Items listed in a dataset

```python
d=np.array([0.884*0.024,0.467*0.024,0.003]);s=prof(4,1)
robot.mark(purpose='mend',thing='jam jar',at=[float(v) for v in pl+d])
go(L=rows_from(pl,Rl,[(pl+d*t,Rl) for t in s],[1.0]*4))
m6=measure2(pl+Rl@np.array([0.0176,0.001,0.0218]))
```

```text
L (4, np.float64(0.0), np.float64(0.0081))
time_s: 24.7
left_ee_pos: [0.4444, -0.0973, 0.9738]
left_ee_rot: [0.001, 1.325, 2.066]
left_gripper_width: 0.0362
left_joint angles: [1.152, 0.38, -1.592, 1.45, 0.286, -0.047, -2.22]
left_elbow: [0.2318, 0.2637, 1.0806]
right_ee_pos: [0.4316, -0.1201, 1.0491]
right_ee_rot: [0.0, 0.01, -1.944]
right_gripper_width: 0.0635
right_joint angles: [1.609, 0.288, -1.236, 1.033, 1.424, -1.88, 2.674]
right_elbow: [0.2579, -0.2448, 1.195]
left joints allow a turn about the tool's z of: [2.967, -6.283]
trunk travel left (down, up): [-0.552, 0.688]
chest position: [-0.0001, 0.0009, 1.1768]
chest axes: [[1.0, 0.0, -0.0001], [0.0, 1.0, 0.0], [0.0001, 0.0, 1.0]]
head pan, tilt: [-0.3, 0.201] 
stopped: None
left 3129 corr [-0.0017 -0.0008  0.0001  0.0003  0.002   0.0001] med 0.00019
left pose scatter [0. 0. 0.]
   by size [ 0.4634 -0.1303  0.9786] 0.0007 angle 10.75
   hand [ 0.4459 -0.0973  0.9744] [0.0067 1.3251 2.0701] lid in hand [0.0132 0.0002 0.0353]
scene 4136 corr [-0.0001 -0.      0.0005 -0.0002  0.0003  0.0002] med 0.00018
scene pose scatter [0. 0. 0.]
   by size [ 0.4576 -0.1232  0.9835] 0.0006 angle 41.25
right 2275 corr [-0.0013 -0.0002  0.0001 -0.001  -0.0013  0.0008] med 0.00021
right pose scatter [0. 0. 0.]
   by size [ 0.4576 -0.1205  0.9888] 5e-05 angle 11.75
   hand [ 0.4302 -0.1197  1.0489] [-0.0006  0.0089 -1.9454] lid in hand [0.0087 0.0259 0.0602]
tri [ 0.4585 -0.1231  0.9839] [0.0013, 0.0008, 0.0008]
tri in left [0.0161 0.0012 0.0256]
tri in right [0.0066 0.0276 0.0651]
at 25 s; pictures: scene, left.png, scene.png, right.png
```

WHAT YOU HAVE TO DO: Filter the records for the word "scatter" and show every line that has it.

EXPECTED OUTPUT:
left pose scatter [0. 0. 0.]
scene pose scatter [0. 0. 0.]
right pose scatter [0. 0. 0.]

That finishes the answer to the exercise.